4 Risk Management Questions for a Changing Healthcare Economy

June 14, 2017

Parachuting PersonBy its very nature, risk means exposure. It opens you up to potential dangers and pitfalls. So it’s not surprising that most healthcare executives have a pretty low tolerance for risk. After all, you’re working in a profession where human lives are on the line. A mistake can literally spell the difference between life and death.

But even beyond the concerns of patient safety, risk impacts healthcare in other ways as well, notably in areas of financial and operational efficiency. Heightened competition and a “survival of the fittest” mentality have deterred many leaders from taking even the most calculated risks in recent years.

The problem is, risk avoidance isn’t a strategy that can sustain healthcare organizations going forward. Ongoing volatility, continual market disruption and patients who are increasingly behaving more like consumers are forcing overly risk averse healthcare executives to shift their mindsets about risk—or get left behind in the modern healthcare economy.

So, how can you get more comfortable with risk-taking and create a culture where others are encouraged to take innovative steps in new directions? Here are four questions to consider:

 1.  How can taking risks help us achieve our mission and strategy?

By thinking of risk in the context of your strategic and mission-based guideposts, you can begin to open your mind up to possibilities you might otherwise be quick to shoot down. If there’s a compelling business or patient need to be served, you need to be open to all potential solutions, even if that means charting a different course than you’ve taken in the past.

 2. What are the risks of not changing?

Change is always risky. It’s much easier to keep doing things “the way we’ve always done them.” But just because stasis is the easy option, that doesn’t mean it comes without risk. In an industry that’s changing by the day, is it really safer to stand still? Articulate the risks of the status quo, for yourself and others, and evaluate whether you can truly afford not to change.

 3.  What’s worked in other industries?

The most effective leaders are looking outside their insular worlds to understand how others are innovating their industries. Retailers, for example, are increasingly taking an “omnichannel” approach to business. The parallels to healthcare are clear.
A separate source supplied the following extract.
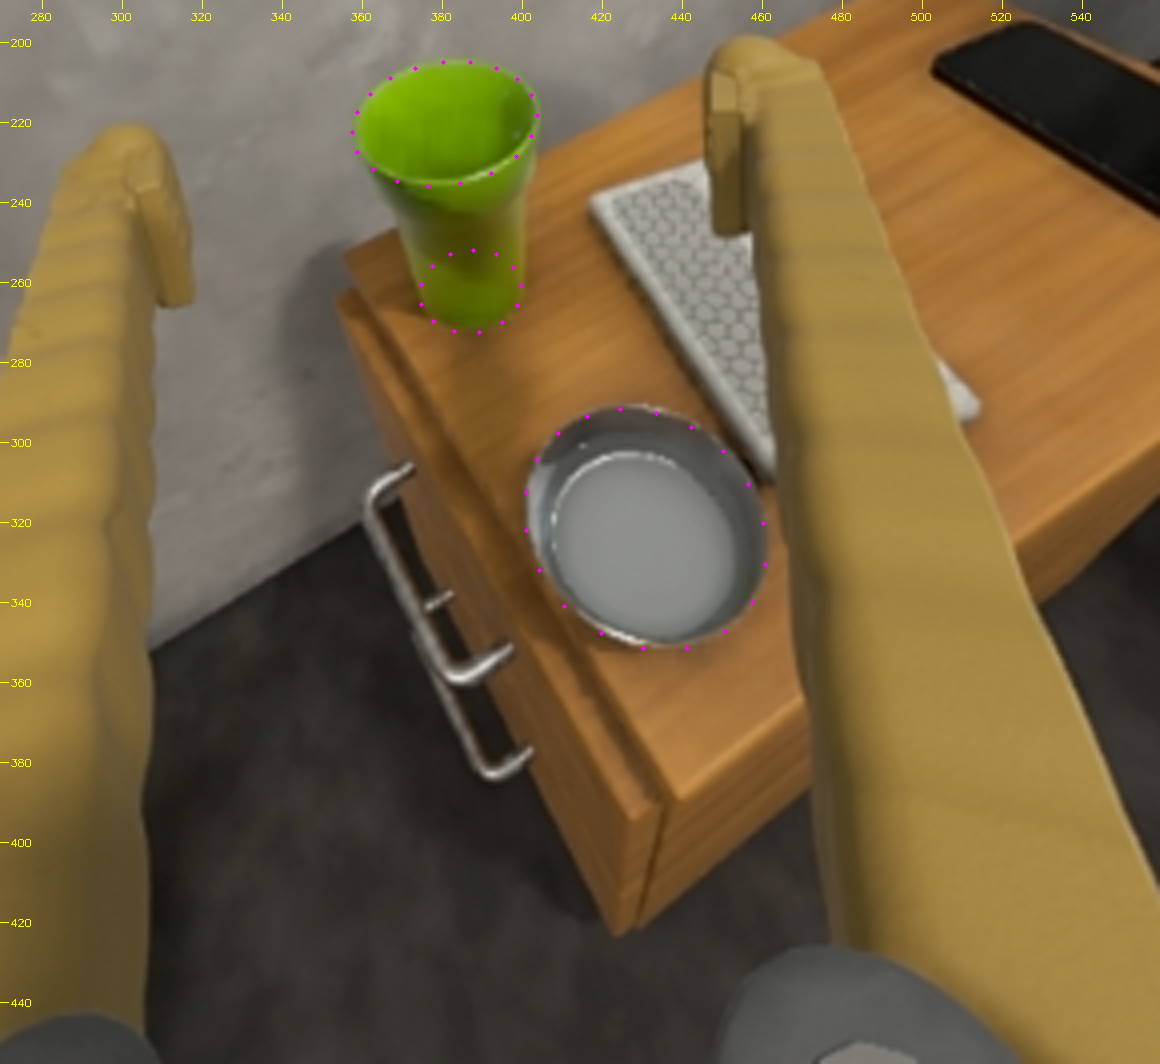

Digitally savvy patients are demanding more from their health providers, health networks are tasked with bringing more physicians into their groups and wearables have created opportunities for more connected and targeted preventative care.

A strategic use of technology can also enable healthcare organizations to try more innovative tactics while running their operations more efficiently. The point is, by looking at how another industry has already tested the waters, you can learn from their successes as well as their challenges.

 4.  Do we have a trusted advisor to guide us as we take this big step?

Knowledge is power, and the more information you have, the more comfortable you’ll be in taking bold new steps. This doesn’t mean you have to do all the work yourself. Look to partners and experts who can guide you and share the experiences of other organizations that have made similar moves. A good external partner can help you sidestep potential landmines while enabling you to take advantage of innovative new ideas and opportunities.

Taking risks is never easy. But the simple fact is, the modern healthcare environment requires it. You won’t be able to continue to achieve your cost, patient care and population health objectives without change. And you won’t be able to transform healthcare for the future without taking calculated risk.